To a crowded room of pharma leaders, Inato’s Liz Beatty and Otsuka’s Candace Saldarini presented their teams’ findings on how collaborating with community-based research sites enabled accelerated, inclusive clinical trials.
At DPHARM’s sold out 2022 conference, Inato’s team joined industry thought leaders to explore the latest innovations driving the modernization of clinical research. To a crowded room of pharma leaders, Inato’s Liz Beatty and Otsuka’s Candace Saldarini presented their teams’ findings on how collaborating with community-based research sites enabled accelerated, inclusive clinical trials. These results emerged just a year after Inato and Otsuka launched their first trial together in 2021. Since then, they have collaborated on five trials spanning three countries and over 30 research centers, with an additional 16 now pending. In that time two outstanding trials have already displayed the incredible impact community-based sites can have on improving research outcomes.
Otsuka’s Key Challenges
Otsuka was looking to develop a strategy for boosting site and patient engagement and increase the speed and quality of their trials. To ensure this was a reality, accessibility and inclusivity were a top priority. With a current focus on mental health treatments, Otsuka’s team recognized the critical role a patient’s community plays in medical care, making the decision to keep these patients in familiar environments with physicians they were comfortable with. Saldarini explained, “We really needed to go to the safe and trusted community partners that were delivering care for those patients.” They chose to collaborate with Inato to engage those sites and the communities they serve.
Initial Trial Results: Agitation in Alzheimer’s
The first trial Otsuka came to Inato with was for Agitation in Alzheimer’s dementia. This patient demographic brought about specific challenges as explained by Saldarini, “People in this population, elderly people with caregivers, were particularly affected by the COVID19 pandemic and were hesitant to participate in research.” These challenges drove Otsuka to bring the trials to patients in their communities rather than having patients travel to the trial. Despite the original belief that Florida-based research centers were tapped out for patients, Inato was able to identify eight additional sites with unique patient populations, subsequently diversifying the populations with access to the trial. With just two months to enroll, the community sites were able to activate rapidly with Inato’s support, allowing Otsuka to achieve their enrollment timelines.

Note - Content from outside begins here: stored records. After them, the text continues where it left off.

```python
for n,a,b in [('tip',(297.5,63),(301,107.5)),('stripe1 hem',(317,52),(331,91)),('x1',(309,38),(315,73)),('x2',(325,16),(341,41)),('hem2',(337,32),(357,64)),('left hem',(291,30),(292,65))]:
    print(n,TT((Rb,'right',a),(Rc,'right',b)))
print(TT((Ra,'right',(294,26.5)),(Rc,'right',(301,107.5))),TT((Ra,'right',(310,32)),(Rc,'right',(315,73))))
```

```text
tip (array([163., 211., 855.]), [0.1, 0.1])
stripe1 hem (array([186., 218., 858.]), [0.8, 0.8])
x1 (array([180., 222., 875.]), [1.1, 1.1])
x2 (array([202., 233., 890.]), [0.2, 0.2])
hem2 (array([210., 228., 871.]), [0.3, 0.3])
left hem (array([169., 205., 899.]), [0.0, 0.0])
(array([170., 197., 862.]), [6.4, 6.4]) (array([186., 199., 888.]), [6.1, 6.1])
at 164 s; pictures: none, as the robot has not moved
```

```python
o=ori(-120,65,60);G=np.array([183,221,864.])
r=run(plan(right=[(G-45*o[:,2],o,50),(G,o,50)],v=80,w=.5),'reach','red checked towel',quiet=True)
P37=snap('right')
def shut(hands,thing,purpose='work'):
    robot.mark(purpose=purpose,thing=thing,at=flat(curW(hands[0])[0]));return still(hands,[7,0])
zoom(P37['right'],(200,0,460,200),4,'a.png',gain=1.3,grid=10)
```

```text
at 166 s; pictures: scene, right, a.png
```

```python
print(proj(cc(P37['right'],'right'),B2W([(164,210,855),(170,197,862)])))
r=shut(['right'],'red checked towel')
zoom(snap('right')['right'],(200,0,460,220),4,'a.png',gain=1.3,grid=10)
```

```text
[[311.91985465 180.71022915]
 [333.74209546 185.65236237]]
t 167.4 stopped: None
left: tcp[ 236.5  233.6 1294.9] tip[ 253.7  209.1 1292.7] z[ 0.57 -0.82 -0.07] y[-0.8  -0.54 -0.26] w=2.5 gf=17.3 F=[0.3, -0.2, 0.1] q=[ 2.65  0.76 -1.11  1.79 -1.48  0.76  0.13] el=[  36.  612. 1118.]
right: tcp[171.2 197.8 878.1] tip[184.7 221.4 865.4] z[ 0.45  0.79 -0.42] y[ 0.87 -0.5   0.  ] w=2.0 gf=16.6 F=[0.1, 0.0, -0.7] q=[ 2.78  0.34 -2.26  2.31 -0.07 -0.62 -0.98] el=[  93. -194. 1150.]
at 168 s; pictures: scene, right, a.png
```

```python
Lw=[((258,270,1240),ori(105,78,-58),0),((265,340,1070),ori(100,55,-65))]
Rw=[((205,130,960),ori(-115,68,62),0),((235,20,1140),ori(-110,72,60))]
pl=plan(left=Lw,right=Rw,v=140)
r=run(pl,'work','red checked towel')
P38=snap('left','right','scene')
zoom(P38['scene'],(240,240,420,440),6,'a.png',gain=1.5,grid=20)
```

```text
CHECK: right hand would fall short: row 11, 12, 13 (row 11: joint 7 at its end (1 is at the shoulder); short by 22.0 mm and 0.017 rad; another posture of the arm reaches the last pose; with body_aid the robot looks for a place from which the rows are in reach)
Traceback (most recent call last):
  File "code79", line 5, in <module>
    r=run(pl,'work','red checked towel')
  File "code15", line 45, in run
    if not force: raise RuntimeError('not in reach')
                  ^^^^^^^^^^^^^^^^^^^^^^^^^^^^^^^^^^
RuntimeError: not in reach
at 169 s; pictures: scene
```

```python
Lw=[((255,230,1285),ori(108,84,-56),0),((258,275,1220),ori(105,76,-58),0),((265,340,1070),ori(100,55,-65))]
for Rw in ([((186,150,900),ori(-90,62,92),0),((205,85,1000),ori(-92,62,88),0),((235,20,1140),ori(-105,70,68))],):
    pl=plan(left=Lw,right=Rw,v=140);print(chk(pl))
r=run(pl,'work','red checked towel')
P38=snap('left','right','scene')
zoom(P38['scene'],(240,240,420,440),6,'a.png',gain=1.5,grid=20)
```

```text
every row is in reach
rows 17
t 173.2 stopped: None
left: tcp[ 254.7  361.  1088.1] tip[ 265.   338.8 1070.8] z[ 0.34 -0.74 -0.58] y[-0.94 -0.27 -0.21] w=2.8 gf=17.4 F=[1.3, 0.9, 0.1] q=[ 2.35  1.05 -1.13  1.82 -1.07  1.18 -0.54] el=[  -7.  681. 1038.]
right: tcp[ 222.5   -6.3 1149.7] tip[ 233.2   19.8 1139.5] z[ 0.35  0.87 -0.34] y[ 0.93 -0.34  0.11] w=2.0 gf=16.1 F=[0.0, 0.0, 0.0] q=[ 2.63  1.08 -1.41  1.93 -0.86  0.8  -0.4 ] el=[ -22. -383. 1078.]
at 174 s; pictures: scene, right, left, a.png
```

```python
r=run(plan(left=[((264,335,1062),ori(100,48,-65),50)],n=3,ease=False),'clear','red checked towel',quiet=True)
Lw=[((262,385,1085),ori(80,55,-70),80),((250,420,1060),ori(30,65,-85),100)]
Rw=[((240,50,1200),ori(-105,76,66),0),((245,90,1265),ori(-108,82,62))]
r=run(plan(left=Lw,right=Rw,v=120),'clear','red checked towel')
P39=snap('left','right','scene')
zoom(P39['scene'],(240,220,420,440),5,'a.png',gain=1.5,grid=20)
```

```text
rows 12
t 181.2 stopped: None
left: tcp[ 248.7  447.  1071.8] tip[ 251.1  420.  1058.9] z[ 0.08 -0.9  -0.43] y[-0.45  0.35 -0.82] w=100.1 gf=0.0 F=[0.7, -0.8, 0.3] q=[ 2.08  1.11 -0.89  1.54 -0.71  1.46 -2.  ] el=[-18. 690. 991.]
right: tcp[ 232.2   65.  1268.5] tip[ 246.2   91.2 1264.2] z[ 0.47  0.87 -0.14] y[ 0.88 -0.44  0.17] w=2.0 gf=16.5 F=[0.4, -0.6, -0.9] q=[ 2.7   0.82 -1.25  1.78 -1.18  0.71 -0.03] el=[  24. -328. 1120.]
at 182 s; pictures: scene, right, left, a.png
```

Initial Trial Results: Major Depressive Disorder
After the successes in the Alzheimer’s trial, Otsuka joined forces with Inato to accelerate the enrollment of a Major Depressive Disorder study. A crucial part of this trial was the incorporation of digital assets, meaning those who participated were required to be interested in and specifically experienced with the use of technology. This limited Otsuka’s pool of qualified sites and, while the digital nature of this program enabled virtual trials, Saldarini explained that, “[Otsuka] wanted to be involved within the communities that were interested in doing this different kind of work.” By connecting closely with interested sites, just as in the Alzheimer’s trial, Inato committed to providing additional support for the community research centers, ensuring that they activate within the tight time frame. Through setting activation targets ahead of time, Beatty revealed that “[Inato was] able to exceed activation goals with the sites in the community with an average of 6.1 weeks to get activated.” One site was able to pre-screen 12 patients, screen five patients, and enroll two right at the end of enrollment, again pushing Otsuka over the finish line towards their goals.
Learnings and a Look Into the Future
The ongoing communication with sites also allowed Inato’s team to understand the nuances within a diverse community. Beatty outlined these learnings, saying, “Just because you might be in an area where there is a very diverse population, doesn’t mean that those are patients that you see and serve in your community.” It is their involved roles in the community that bring in diverse patients, not simply location. The conversations revealed the individualized ways sites are connecting to their community through outreach, representation on their research teams, or inclusive language and translation offerings. Such outstanding elements of these research centers are what truly grant a vast array of patients the opportunity to participate in global trials and receive care in the comfort of their community.
Across these trials, Otsuka found that the collaboration with community sites allowed them to achieve their research objectives while providing medical innovation to the people who need it most. By bringing trials to the patients where they live, both Otsuka and the sites were able to overcome the limited access hindering the efficiency and inclusivity of the trials. Saldarini said, “These sites are the right fit for the piece of the puzzle that we look for.” The results from these studies provide a promising outlook for the future of clinical research where the inclusion of community-based sites permits diverse, accelerated, and efficient trials.